Padang (ANTARA) - Para pelajar asal Indonesia menjalani suasana bulan puasa berbeda di Jepang dengan waktu puasa lebih panjang karena dalam kondisi musim panas.
Waktu berpuasa dimulai saat imsak sekitar pukul 03.26 waktu setempat hingga maghrib pada pukul 18.30, kata Pelajar Indonesia asal Pekanbaru, Riau, Hazalya (26) di Tokyo, Jepang, yang dihubungi melalui telepon dari Padang, Minggu.
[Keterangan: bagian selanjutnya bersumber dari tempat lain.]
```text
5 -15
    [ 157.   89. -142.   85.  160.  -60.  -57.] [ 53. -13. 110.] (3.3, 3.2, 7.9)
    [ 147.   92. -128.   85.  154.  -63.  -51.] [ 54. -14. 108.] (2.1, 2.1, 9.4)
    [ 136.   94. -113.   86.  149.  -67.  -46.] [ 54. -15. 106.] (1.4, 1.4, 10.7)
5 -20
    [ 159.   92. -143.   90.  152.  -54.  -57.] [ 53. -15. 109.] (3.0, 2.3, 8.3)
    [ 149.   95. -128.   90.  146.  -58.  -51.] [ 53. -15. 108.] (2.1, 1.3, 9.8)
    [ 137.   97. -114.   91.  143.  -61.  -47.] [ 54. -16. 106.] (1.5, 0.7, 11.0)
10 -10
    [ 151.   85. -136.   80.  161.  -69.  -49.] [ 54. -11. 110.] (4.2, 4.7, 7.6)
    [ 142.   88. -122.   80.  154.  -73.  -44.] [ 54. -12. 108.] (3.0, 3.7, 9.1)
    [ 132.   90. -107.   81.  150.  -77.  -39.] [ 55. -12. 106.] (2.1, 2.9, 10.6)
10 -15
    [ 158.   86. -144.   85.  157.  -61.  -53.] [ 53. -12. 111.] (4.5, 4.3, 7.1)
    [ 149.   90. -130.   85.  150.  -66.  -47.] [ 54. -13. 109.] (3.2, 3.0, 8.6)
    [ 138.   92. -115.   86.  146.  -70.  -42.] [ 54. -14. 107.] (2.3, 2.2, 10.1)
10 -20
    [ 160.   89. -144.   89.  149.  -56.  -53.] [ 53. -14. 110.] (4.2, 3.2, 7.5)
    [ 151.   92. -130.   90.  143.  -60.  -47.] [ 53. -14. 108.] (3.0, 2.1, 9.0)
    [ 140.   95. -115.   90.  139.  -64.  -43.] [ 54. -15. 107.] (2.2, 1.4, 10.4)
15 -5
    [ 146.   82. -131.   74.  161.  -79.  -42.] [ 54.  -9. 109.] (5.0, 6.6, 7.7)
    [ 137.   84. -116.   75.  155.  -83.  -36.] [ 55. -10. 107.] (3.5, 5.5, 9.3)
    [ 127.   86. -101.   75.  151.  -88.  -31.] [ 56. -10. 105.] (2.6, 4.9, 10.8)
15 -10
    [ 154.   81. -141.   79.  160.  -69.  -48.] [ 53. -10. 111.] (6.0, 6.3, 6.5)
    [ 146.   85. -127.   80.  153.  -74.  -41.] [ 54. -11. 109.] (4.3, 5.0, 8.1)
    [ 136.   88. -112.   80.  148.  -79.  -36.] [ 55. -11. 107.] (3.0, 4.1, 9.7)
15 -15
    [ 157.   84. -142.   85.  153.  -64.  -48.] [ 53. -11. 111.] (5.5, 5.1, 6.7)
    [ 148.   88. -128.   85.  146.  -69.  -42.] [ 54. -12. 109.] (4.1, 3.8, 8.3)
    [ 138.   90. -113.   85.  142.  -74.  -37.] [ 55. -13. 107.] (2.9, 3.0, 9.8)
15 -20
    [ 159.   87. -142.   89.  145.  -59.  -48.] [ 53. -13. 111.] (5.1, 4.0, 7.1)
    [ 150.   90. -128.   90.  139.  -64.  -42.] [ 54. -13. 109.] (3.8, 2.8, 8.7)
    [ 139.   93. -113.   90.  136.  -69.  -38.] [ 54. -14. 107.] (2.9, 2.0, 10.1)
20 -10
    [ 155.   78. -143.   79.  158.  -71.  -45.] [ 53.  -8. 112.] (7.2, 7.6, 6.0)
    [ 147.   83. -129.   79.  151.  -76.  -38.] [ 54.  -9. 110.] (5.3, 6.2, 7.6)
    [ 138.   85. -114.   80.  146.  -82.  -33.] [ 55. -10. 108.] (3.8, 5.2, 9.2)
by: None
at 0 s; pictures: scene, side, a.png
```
Bulan ramadhan yang juga bertepatan dengan musim panas, katanya, waktu siangnya lebih lama daripada malam.
Hazalya, alumni Sastra Jepang, Universitas Bung Hatta Padang itu mengaku suasana puasa di Jepang di musim panas menjadi agak berat.
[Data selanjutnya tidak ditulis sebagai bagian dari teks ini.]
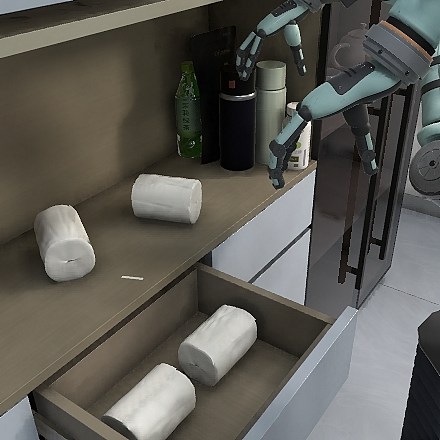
Disebutkannya, suhu di Tokyo kini berkisar 35 hingga 38 derajat celcius, namun panasnya dirasa lebih panas daripada di Indonesia.
Karena ada pekerjaan sampingan di sebuah restoran Indonesia di Tokyo saat malam, ia yang juga kuliah di International Travel & Hotel Business Nakamura di Chiba itu mengaku sulit membagi waktu untuk melaksanakan tarawih di masjid.
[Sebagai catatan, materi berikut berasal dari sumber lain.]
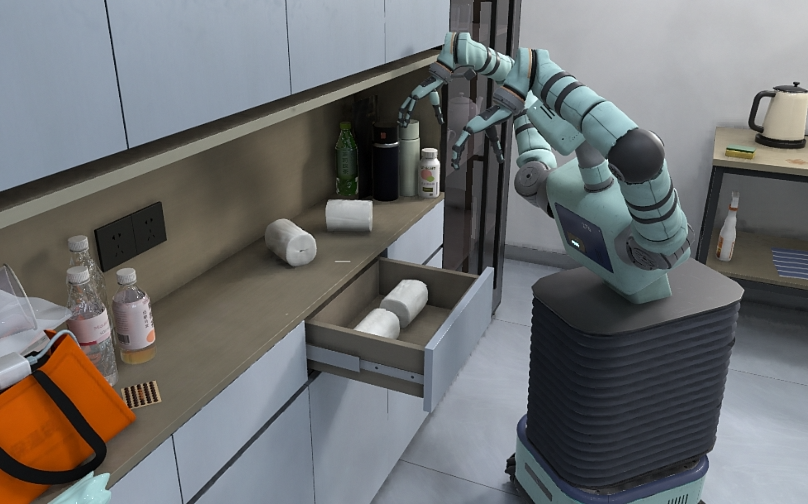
Apalagi, masjid dari dekat tempat tinggalnya agak jauh jarak tempuhnya, sehingga ia memilih melaksanakan tarawih di rumah.
Hal serupa dirasakan Yeni (30), seorang pelajar asal Padang yang juga tengah menuntut ilmu sekaligus bekerja di Jepang.
Yeni mengatakan, meskipun menjalani puasa di Jepang sangat berat, namun baginya itulah tantangannya sebagai Umat Muslim.
Matahari di Jepang saat musim panas sekarang menurutnya sangat menyengat kulit, karena tingkat kelembapanya lebih tinggi.
Waktu imasak dan berbuka, katanya, setiap hari berbeda, namun makin hari imsak semakin lama dan waktu berbuka semakin cepat.
Dikatakannya, di Jepang bulan puasa dapat masuk pada musim yang berbeda.
Pada musim dingin, kata Yeni yang telah merasakannya, waktu puasanya lebih singkat, tapi tingkat perasaan lapar lebih tinggi karena diiringi dengan suhu yang sangat dingin.
Menurutnya momen yang paling dirindukan adalah berbuka puasa bersama keluarga di kampung, apalagi menjelang lebaran.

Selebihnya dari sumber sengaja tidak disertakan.